私たちがよく見るニュース番組。朝・昼・夕方・夜とストレートニュースを流しているニュース番組は、報道局に配属されているテレビ局の社員である記者が、取材をしてネタを取ってきます。
記者クラブのメンバーになれるのは、テレビ局の社員である記者だけです。
ニュース番組の中でも内容を膨らませている特集は、テレビ局の社員の人と制作会社の人たちが一緒に作っているそうです。
そのようなニュース番組を現場では「ニュース」と呼び、それに対して報道番組や情報バラエティは「番組」と呼んで区別されているそうです。
制作会社の人は、ニュースの特集記事と番組を作ります。
Aさんが携わるのは「番組」で、制作会社に所属し配属先は局制作の番組で、局員と一緒にデスクを並べ、ほぼ対等に仕事をしていると言います。
しかしながら、システム上いくら努力をしても外注のスタッフは番組を仕切るようなトップのプロデューサーにはなれない。
しかも、40代後半になると、それまでどれだけ実績を積んだとしても、ギャラが高く自分より年上の人は使いにくいという理由で、仕事は減ってくるのが実情だとも言う。
テレビは華やかな世界だと思っていたけど、現実にエリートだと言われる局員はほんの一握りで、あとは激しい競争と厳しい雇用契約の上で働いている人たちというのが現実なのですね。

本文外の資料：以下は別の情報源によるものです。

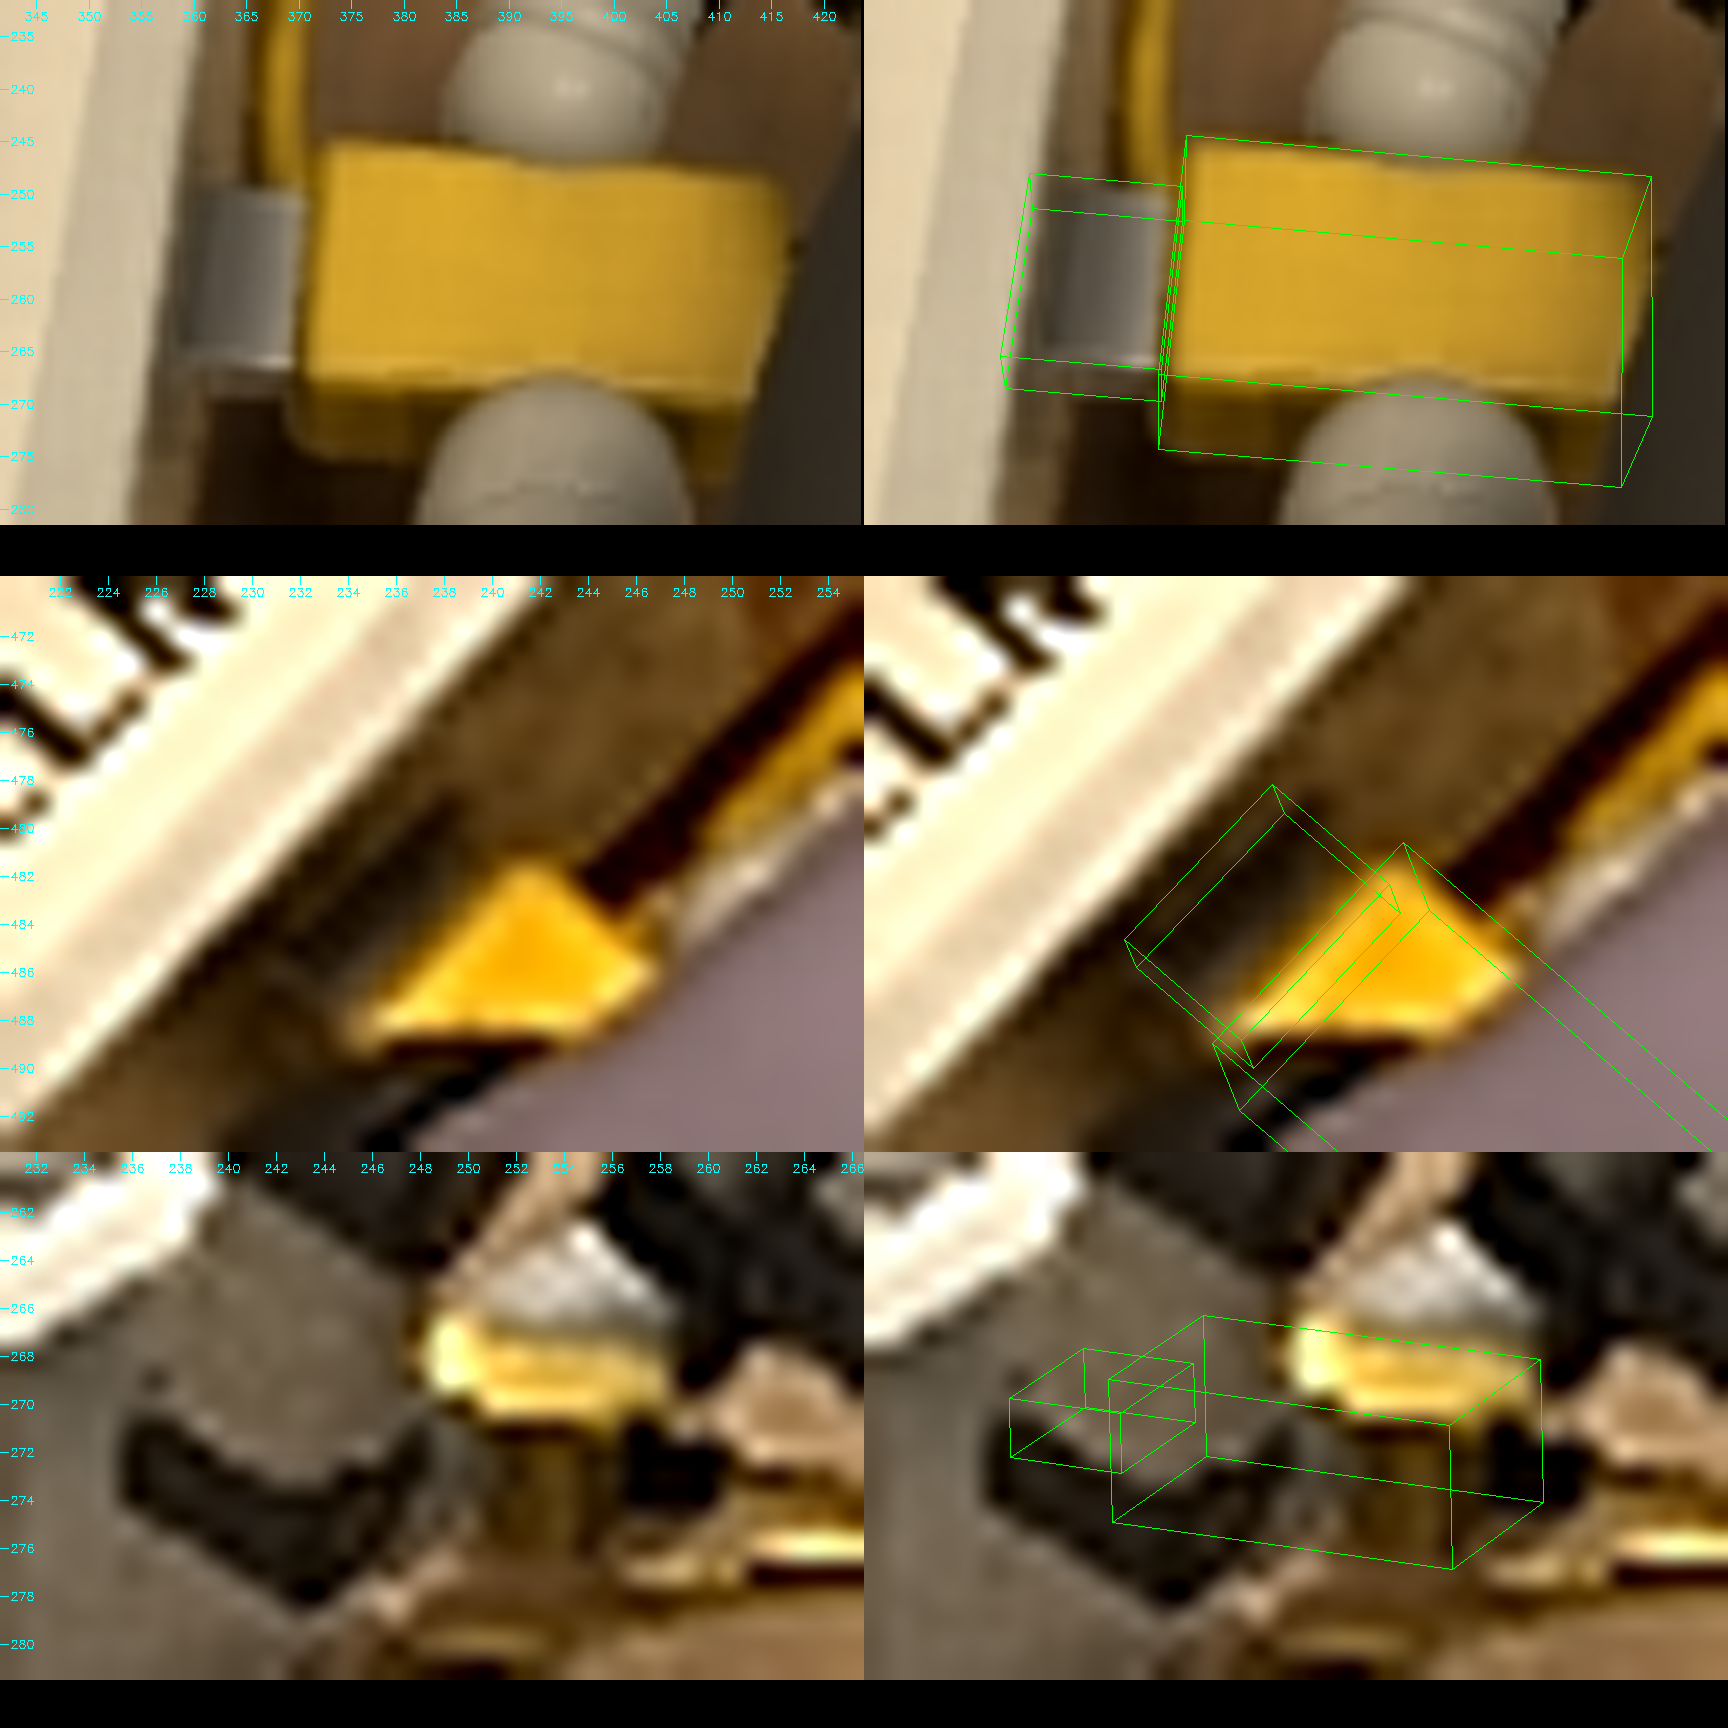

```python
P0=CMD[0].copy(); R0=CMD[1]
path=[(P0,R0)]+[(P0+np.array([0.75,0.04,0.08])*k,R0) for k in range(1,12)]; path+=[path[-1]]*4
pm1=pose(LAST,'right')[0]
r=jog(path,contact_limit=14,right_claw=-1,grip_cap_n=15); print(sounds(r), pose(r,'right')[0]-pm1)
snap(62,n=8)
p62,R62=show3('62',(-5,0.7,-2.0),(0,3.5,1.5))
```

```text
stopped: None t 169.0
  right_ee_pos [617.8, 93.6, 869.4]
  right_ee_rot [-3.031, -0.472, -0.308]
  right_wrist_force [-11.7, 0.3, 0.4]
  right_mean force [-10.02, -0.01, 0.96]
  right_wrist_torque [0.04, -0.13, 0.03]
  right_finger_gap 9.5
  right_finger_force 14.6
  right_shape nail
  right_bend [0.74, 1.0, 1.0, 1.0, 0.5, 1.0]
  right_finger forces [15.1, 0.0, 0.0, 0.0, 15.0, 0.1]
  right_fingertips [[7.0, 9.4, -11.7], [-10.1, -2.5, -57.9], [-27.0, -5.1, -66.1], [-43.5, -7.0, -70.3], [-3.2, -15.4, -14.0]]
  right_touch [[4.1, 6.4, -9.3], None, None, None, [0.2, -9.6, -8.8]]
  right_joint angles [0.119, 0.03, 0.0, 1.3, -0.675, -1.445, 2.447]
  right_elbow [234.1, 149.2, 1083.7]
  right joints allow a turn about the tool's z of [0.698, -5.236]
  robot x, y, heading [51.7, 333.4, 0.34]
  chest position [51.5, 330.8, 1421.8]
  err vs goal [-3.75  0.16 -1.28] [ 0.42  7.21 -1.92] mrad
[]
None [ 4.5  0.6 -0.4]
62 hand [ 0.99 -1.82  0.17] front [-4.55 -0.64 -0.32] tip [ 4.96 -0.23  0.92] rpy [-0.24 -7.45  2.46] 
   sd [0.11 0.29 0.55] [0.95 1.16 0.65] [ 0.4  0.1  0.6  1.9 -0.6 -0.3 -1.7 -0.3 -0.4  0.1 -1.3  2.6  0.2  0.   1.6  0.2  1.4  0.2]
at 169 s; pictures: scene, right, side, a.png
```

出世も望めないし発言力も弱いと言えども、Aさんにはしっかりとしたプライドがあると感じます。
報道局で記者の経験をした人たちが番組に流れてくることもあり、Aさんは、元々番組で仕事をしている人たちと報道から流れてきた人たちとでは、仕事に対する意識の違いを感じると言います。
「最初から番組にいる人は、どう人に見せるかとか、どう噛み砕こうとかということに心を費やすけど、記者さんっていうのは、どう見せるかって言うよりはネタを取ることの方が重視でしょ。」

インタビュー後の雑談でも、政治やジャーナリズムの話で盛り上がるほど、Aさんの問題意識はかなり高いと感じますが、元々ジャーナリストになりたかったわけではないと言います。
「ニュース番組をやっている人全てが、本当に世の中が良くなるためにはこういうことをもっと追究しなきゃいけないと思ってるなんて思ったら、それは全然間違いで。
たまたま自分が今この番組にいて、このネタを与えられたから、これについてはちょっと調べてやろうと。
私も別にジャーナリストになりたいと思っていたわけではないし、たまたま流れでニュース番組をやる機会があったこともあって、政治をやりたいと思ってやってるんですけど。
流れに任せていたらそうなったという感じで、こんなことを言ったらちょっと回りの人に怒られるかもしれないけど、私はそんな中でもちゃんとニュースに興味を持っていると言うか、世の中こうなった方がいいと思ってやってる方だと思うわけですよ。
みんなじゃないけど、そうでない人は多いと思う」
またAさんは、こうも言っています。
「今ニュース番組をやっているADとかディレクターの人が、本当にニュースをやりたくてテレビの業界に入ったかどうかっていうのが、はっきりわかる人はあまりいない。
謙虚で言わないのかもしれないけど、本当にドキュメンタリがやりたいのか、それとも本当はバラエティがやりたいけど、会社に入ったらニュースへ行けって言われたからそういうところに行っているのか。ちょっとわからない。
ADなんかは、『僕はジャーナリスティックなことがやりたくて』っていう感じの子は少ない」

ねつ造・ヤラセの問題について考えた時、テレビでは記者以外の人も取材をしていて、バラエティ色の強い報道番組もある中、記者以外のスタッフの心にどれだけジャーナリストとしての意識が根付いているのだろうと考えます。
Aさんの話からも、実際に自分がジャーナリストだという意識を持って番組を作っている人は少ないように感じます。
「ねつ造・ヤラセに対する具体的な再発防止策は?」という質問に対して、ほとんどの社が「社員の心に働きかける研修を行います」と答えましたが、現実にはジャーナリスト意識を持っている人は少ない中で、研修は活きているのでしょうか。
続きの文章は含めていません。